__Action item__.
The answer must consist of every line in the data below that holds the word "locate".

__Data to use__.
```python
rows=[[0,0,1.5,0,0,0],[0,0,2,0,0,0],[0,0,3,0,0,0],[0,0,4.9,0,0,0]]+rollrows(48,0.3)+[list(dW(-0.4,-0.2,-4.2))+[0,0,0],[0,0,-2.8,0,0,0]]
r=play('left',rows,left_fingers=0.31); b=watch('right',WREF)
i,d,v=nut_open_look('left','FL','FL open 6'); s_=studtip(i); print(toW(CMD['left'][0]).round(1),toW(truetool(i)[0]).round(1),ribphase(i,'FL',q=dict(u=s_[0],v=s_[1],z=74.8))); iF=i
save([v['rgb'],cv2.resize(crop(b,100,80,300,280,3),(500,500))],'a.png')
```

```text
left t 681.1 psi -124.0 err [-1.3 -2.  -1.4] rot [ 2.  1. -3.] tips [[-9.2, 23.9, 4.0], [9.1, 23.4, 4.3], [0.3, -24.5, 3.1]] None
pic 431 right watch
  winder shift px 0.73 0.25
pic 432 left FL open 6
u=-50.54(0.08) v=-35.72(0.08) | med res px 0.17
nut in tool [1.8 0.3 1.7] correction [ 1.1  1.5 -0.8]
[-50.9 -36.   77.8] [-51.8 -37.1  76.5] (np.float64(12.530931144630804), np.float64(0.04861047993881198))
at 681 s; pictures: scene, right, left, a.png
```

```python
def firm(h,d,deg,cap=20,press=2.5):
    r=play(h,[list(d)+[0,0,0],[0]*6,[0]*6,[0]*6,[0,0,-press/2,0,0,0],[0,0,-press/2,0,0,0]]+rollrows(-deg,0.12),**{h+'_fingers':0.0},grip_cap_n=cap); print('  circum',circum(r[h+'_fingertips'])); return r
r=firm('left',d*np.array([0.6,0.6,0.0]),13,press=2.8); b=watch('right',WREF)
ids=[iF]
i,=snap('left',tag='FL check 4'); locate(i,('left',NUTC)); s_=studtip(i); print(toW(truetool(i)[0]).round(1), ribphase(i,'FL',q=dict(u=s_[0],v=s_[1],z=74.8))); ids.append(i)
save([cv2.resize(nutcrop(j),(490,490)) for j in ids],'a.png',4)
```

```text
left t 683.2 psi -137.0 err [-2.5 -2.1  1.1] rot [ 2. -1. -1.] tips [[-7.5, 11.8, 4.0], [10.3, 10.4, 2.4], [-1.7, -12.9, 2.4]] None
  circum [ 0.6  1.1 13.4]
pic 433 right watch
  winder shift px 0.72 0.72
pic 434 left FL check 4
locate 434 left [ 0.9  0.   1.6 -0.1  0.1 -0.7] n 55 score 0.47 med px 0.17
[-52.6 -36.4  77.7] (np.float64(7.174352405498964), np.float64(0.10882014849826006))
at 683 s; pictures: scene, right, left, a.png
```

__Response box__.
i,=snap('left',tag='FL check 4'); locate(i,('left',NUTC)); s_=studtip(i); print(toW(truetool(i)[0]).round(1), ribphase(i,'FL',q=dict(u=s_[0],v=s_[1],z=74.8))); ids.append(i)
locate 434 left [ 0.9  0.   1.6 -0.1  0.1 -0.7] n 55 score 0.47 med px 0.17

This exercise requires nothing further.